I happen to be interested in Chinese ‘Junk’ rigged sailing vessels and discovered that GRC Worcester had travelled the coast of China making detailed sketches and recording construction details and their sailing characteristics. Worcester published some of his notes in a little monograph and I searched the major libraries of the world trying to locate a copy. There may be six copies still in existence, one of them is (was?) in the archive stores of the British Library. I went to the UK and got them to retrieve their copy. I could only read it in their reading room and was only allowed to make a copy of a handful of pages (10 I think it was). The publisher is gone, the author is dead and his family unknown. Nobody at the British Library (you know the ‘True Archivists’) had any idea how I could get a copy or get a copyright release. The book is in fairly bad shape and will probably decay while it remains in storage. Then it will be gone, as probably will any other copies.

How is that not denying us our history? That is without DRM.

Anonymous Coward says:

Re: Re: Re:

Well, I don’t know why TAM doesn’t like Lessig, but I don’t like him because he is a strong proponent of copyright and increased copyright laws. Not copyright as it stands now (in fact, much fairer copyright), but copyright nonetheless.

His views come from trying to force a broken system to work with how reality actually is, when it really just needs to be dropped for something better.

Marcel de Jong (profile) says:

Re: Re: Re:2 Re:

Be very careful with the word “always”…

The public won’t always be so lenient to allow content creators the right to have a monopoly over their works, especially not, if that means that the rights of the public gets trampled in the process time and again.

Copyright is a two-way street in a pedestrian zone (we, the public, allow you, the content creator, to have a monopoly on something that you created, for a limited time.
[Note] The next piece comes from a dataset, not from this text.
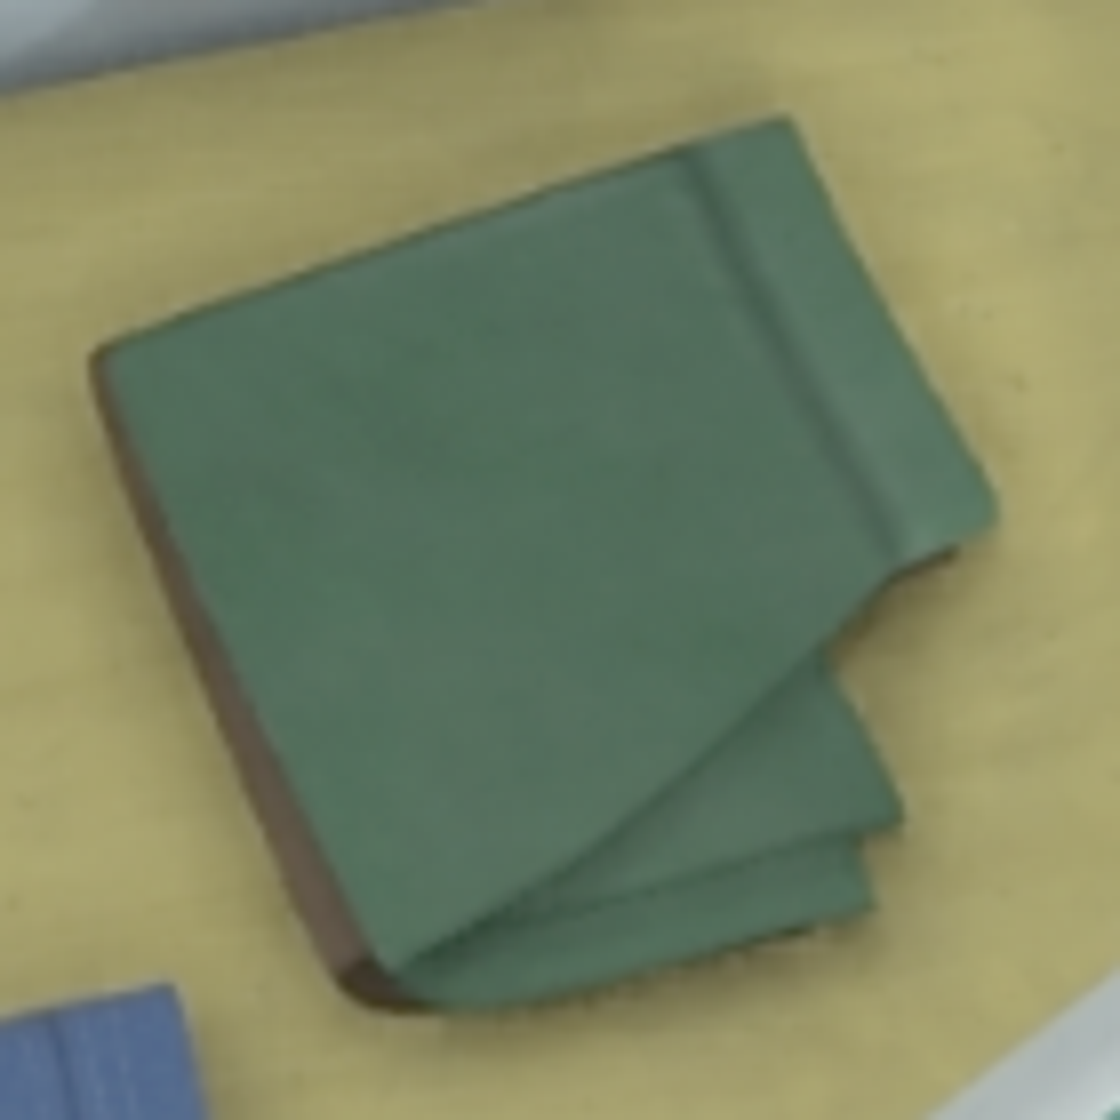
In exchange, after that limited time is up, that work you created becomes public domain, free to be archived, remixed, reworked into other works, stand on the shoulders of giants and all),
that’s being treated as a one way highway for copyright holders (we, the copyright holders own this imaginary, sorry intellectual property, and you have to ask for permission for every action you want to do with our property even after you’ve given us money for it).

Anonymous Coward says:

Re: Re: Re:

I just dont agree with mr lessigs points of view, for a whole bunch of reasons. on the surface, i dislike the ‘lessig method’ of presentation (one mikey likes), because the rapid presentation of visual material and speech does not permit the audience the time to digest the material and reach their own conclusions. rather, they are so busy dealing with the next image and the next idea that they have to swallow what they are told whole, rather than having the time to consider it. for me, it is an indication of how mr lessig does business, a sort of virtual “jam it down your throat” approach that doesnt encourage people to make informed choices, just to accept what they are told.
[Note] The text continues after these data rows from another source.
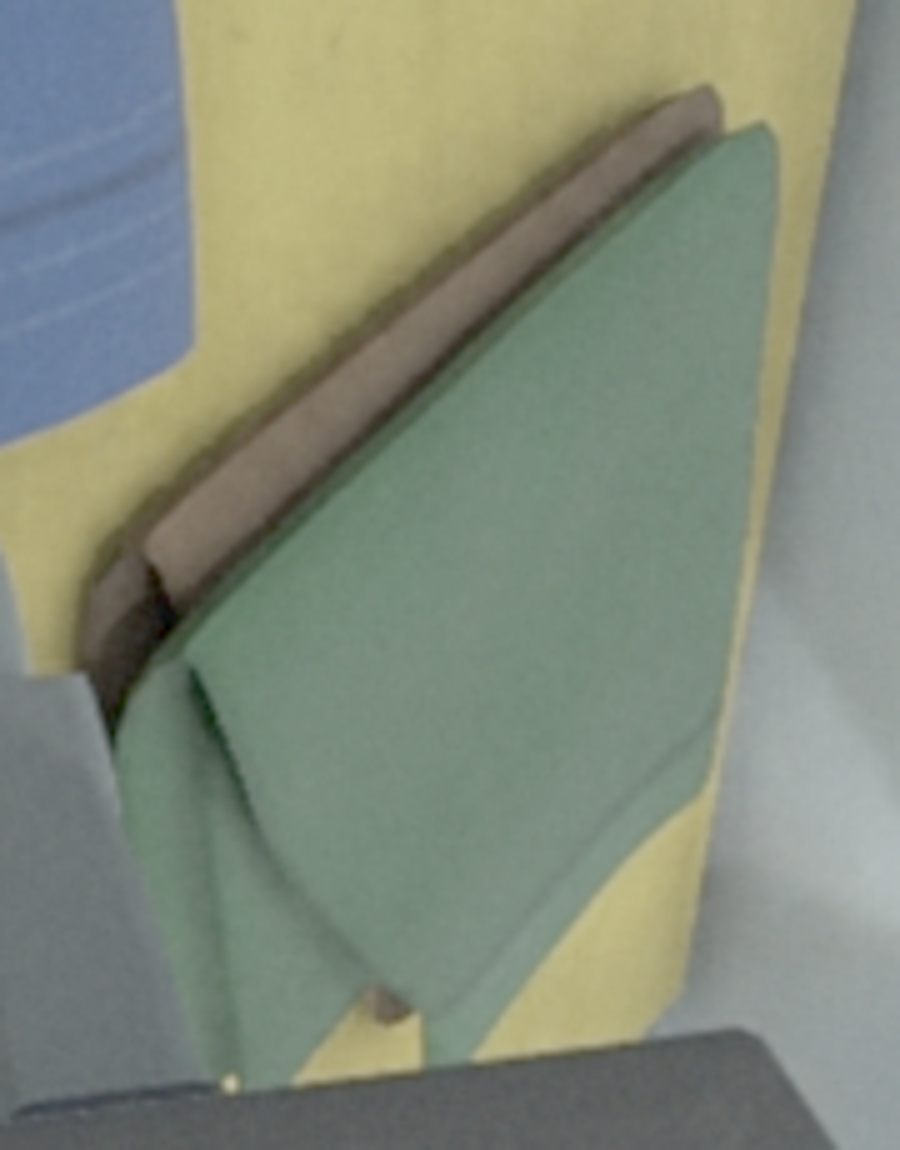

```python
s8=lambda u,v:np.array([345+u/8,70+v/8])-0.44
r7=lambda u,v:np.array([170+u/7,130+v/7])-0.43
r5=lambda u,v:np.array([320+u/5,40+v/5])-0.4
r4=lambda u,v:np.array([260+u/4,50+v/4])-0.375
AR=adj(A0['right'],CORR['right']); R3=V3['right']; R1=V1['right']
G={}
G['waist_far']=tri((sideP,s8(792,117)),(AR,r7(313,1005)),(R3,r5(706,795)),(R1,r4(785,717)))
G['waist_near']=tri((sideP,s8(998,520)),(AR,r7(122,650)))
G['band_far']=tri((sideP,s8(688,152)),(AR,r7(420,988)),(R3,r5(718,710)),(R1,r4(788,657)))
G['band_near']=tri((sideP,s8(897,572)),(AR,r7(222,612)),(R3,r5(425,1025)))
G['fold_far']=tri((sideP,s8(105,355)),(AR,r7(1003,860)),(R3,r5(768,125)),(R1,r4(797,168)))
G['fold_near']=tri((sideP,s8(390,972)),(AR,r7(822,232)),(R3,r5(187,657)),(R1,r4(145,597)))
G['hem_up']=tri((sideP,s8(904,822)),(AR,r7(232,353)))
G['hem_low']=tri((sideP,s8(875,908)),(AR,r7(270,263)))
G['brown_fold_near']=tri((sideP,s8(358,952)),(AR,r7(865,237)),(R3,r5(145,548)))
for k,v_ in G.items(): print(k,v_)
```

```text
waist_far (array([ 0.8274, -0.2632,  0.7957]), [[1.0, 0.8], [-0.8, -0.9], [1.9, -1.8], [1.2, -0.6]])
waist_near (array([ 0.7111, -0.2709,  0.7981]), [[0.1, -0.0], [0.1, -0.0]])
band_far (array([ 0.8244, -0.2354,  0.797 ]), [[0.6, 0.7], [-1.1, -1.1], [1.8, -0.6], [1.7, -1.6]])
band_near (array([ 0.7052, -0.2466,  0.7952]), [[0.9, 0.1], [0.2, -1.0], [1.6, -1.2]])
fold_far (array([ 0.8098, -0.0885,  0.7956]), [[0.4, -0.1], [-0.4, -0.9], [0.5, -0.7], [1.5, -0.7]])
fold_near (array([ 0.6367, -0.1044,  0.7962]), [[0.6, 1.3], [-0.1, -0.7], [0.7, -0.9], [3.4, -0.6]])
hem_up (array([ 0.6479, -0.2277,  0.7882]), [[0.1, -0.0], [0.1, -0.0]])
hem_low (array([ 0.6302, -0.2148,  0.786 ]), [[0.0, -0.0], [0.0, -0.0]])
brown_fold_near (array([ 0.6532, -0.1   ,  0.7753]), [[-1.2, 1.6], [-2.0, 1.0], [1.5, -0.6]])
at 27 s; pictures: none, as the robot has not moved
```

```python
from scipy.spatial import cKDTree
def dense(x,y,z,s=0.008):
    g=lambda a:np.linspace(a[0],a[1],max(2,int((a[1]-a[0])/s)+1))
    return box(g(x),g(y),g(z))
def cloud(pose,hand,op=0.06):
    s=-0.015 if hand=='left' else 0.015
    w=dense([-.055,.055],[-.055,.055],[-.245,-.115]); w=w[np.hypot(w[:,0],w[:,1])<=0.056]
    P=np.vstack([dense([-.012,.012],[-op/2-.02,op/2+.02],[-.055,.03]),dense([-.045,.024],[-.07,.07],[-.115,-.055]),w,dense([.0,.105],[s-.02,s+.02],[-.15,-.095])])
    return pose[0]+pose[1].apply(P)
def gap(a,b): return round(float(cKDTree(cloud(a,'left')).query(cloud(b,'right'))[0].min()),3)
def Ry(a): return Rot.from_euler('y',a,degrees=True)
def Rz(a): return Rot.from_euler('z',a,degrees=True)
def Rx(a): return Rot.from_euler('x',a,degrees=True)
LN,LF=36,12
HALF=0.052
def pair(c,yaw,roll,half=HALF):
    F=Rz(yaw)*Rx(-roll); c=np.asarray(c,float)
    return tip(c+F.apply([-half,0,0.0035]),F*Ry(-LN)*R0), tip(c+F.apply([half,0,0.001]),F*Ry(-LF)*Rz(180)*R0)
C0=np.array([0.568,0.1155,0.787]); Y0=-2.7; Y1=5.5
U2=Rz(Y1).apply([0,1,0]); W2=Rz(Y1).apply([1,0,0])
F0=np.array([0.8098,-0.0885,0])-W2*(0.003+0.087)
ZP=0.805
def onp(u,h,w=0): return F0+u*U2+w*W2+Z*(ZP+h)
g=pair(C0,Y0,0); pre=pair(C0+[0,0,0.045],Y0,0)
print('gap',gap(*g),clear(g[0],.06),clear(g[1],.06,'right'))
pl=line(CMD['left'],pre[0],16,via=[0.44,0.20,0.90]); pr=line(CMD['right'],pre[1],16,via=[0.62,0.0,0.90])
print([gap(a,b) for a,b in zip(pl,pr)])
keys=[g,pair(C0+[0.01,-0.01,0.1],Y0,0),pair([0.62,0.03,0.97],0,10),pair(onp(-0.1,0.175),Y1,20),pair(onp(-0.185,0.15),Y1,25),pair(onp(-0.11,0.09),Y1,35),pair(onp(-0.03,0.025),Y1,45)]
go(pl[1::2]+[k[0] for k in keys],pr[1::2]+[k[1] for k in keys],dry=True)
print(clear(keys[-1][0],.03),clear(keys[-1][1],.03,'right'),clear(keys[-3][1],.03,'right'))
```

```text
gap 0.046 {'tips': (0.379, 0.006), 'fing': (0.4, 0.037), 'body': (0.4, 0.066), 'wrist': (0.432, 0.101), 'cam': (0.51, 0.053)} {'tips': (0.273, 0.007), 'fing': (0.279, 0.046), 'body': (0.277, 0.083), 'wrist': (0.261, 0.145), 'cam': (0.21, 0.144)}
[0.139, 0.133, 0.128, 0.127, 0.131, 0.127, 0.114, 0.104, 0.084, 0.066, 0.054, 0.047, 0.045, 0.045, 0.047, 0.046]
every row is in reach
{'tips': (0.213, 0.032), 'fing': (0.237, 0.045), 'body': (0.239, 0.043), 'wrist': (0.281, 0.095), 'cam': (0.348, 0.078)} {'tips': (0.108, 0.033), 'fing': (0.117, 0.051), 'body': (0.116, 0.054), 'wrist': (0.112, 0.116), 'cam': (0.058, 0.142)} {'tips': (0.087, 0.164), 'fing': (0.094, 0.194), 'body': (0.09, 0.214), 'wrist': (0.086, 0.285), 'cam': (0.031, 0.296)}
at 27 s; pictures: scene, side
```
that many of lessigs most famous cases end in dismissal or losses isnt surprising. that he is attached to a wingnut group like “call a convention” only shows what level this guy will go to in order to get his way, even if it is not the will of the people.

Richard (profile) says:

Re: Re: Re: Re:

I just dont agree with mr lessigs points of view, for a whole bunch of reasons. on the surface, i dislike the ‘lessig method’ of presentation

If there is some fundamental axiom behind his arguments that you don’t accept then you ought to be able to identify it.

AS far as disliking his presentational style goes I don’t understand why that absolves you from answering his arguments. After all you can look at his text material and slides in your own time.

Anonymous Coward says:

Re: Re: Re:2 Re:

“If there is some fundamental axiom behind his arguments that you don’t accept then you ought to be able to identify it.” – i am not a fan of eff, i am not a fan of ripping off the leg of the system and clubbing it over the head to get things done, etc.
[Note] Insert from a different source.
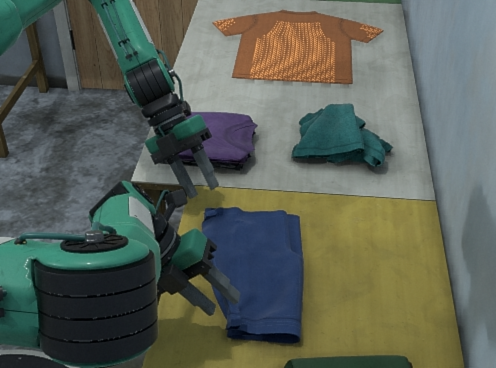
i am not a huge fan of claiming everything and anything is against the 1st amendment, i find that it is one of the legally weakest arguments around. kahle v ashcroft and eldred v ashcroft are examples of someone seeking to use the 1st amendment in ways that it was not intended. for me, the logic is a fail from start to finish, the relief he (and his clients) are looking for once again should be found in the halls of congress, and not in the court system. for me, he is on par with the people claiming that us citizens should never have to pay income tax.

his presentation style annoys me because he attempts to shovel the information at you so quickly that you cannot process it, merely accept it. it is a sign of someone with a weak argument trying to convince you it is strong.

in the end, it concerns me greatly that someone with such ‘off the map’ ideas and concepts is a professor teaching his students that it is right, even as the courts have struck him down (a 7-2 loss in the SC is as close as you get to a 9-0, because the court pretty much always wants a dissenting opinion to work from). those who can do, those who cannot teach. all hail the professor!

Richard (profile) says:

Re: Re: Re:3 Re:

“If there is some fundamental axiom behind his arguments that you don’t accept then you ought to be able to identify it.” – i am not a fan of eff, i am not a fan of ripping off the leg of the system and clubbing it over the head to get things done, etc.

meaningless rant

i am not a huge fan of claiming everything and anything is against the 1st amendment, i find that it is one of the legally weakest arguments around. kahle v ashcroft and eldred v ashcroft are examples of someone seeking to use the 1st amendment in ways that it was not intended.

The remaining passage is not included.